Aminoglycoside efflux in Pseudomonas aeruginosa:: Involvement of novel outer membrane proteins

The expression of tripartite multidrug efflux pumps such as MexA-MexB-OprM in Pseudomonas aeruginosa contributes to intrinsic resistance to a wide variety of antimicrobials, including beta-lactams, chloramphenicol, macrolides, quinolones, and tetracycline. The MexX-MexY linker-pump combination has been shown to be involved in intrinsic resistance to aminoglycosides, but the identity of the cognate outer membrane channel component remains under debate. Fourteen uncharacterized OprM homologs identified in the genome of P. aeruginosa were examined as candidates for this role by assessing the minimum inhibitory concentrations (MICs) of aminoglycosides in P. aeruginosa strain PAK knockout mutants lacking the corresponding genes.
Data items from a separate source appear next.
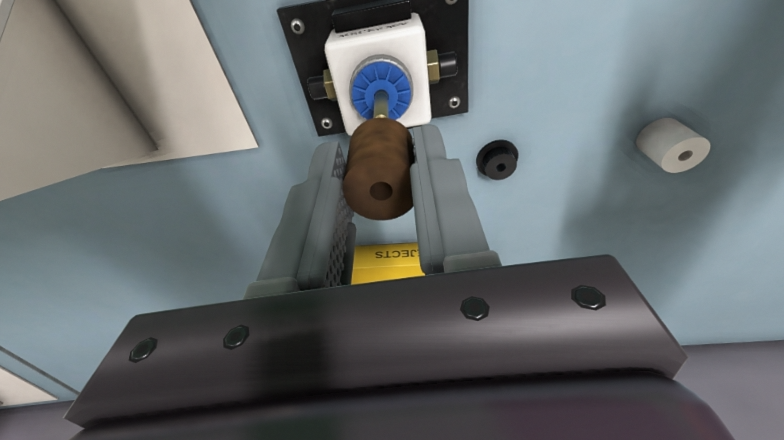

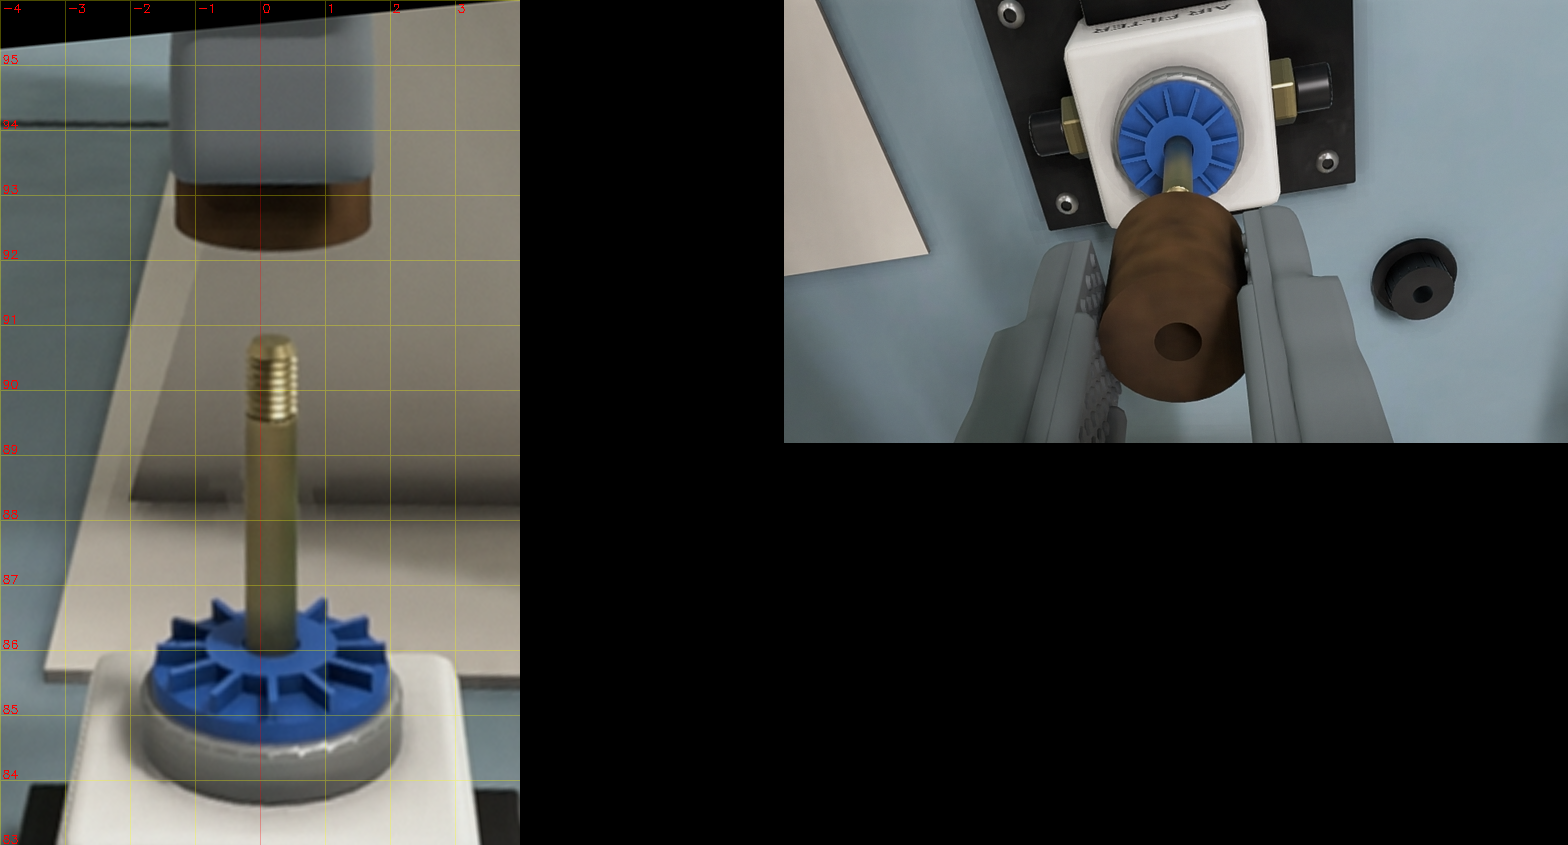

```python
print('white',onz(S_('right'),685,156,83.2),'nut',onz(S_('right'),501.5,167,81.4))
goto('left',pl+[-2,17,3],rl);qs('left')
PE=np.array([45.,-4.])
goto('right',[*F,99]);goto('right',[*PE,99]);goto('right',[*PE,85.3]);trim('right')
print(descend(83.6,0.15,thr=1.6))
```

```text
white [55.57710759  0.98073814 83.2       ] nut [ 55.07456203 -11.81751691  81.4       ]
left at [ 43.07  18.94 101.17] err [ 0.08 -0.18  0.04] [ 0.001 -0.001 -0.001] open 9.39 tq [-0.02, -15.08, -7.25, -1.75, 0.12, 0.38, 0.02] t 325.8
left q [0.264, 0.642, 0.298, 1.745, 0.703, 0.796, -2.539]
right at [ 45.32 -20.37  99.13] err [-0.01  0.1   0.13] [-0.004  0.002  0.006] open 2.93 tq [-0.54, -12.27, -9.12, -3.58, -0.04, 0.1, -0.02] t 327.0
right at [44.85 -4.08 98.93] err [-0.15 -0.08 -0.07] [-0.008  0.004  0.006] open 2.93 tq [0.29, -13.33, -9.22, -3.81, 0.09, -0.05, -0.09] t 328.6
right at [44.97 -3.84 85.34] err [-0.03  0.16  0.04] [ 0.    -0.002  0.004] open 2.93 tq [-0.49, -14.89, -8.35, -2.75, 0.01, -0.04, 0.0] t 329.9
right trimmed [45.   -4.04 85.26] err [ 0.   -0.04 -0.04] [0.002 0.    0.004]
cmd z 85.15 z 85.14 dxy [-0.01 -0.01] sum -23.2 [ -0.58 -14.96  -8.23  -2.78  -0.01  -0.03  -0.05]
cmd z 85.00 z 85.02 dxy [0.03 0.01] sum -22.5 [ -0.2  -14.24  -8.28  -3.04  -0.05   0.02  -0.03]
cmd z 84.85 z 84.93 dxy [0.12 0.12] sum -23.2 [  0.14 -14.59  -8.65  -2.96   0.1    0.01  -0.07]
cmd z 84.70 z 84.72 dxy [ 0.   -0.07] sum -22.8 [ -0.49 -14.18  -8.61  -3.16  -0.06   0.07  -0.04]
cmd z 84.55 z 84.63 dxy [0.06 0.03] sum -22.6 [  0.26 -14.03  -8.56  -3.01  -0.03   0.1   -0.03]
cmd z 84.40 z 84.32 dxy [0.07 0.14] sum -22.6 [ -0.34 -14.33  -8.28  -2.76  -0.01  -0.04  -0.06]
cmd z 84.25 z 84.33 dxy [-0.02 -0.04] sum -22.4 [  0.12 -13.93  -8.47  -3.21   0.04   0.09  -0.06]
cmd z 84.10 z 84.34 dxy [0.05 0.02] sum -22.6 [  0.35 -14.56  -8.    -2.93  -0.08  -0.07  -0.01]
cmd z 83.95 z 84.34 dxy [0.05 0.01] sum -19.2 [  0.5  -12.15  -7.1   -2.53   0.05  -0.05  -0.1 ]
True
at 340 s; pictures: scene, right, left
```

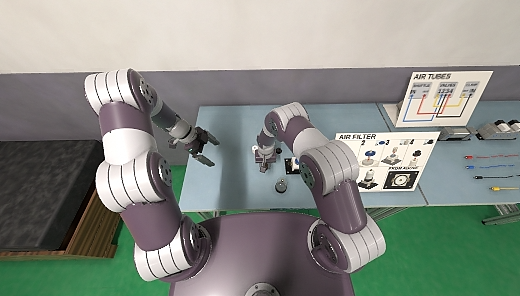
Insertional inactivation of OpmG, OpmI, and OpmH resulted in decreases of various degrees in the MICs of streptomycin, kanamycin, and gentamicin. When reintroduced into P. aeruginosa on multicopy plasmids, OpmG was able to complement the susceptibility of an opmG::miniTn5 mutant; however, cloned opmH, the proposed ortholog of Escherichia coli tolC according to our phylogenetic analysis, was able to only partially complement the opmH.:miniTn5 mutant. Mini-microarray hybridization analysis demonstrated that opmG disruption does not affect expression of OpmI or OpmH (ruling out such indirect effects on aminoglycoside resistance); however, opmH disruption did have possible effects on expression of OpmG and OpmI. Based on the data, we propose that OpmG is a major outer membrane efflux channel involved in aminoglycoside efflux in P. aeruginosa PAK and that OpmI, its most related paralog, may share an overlapping function.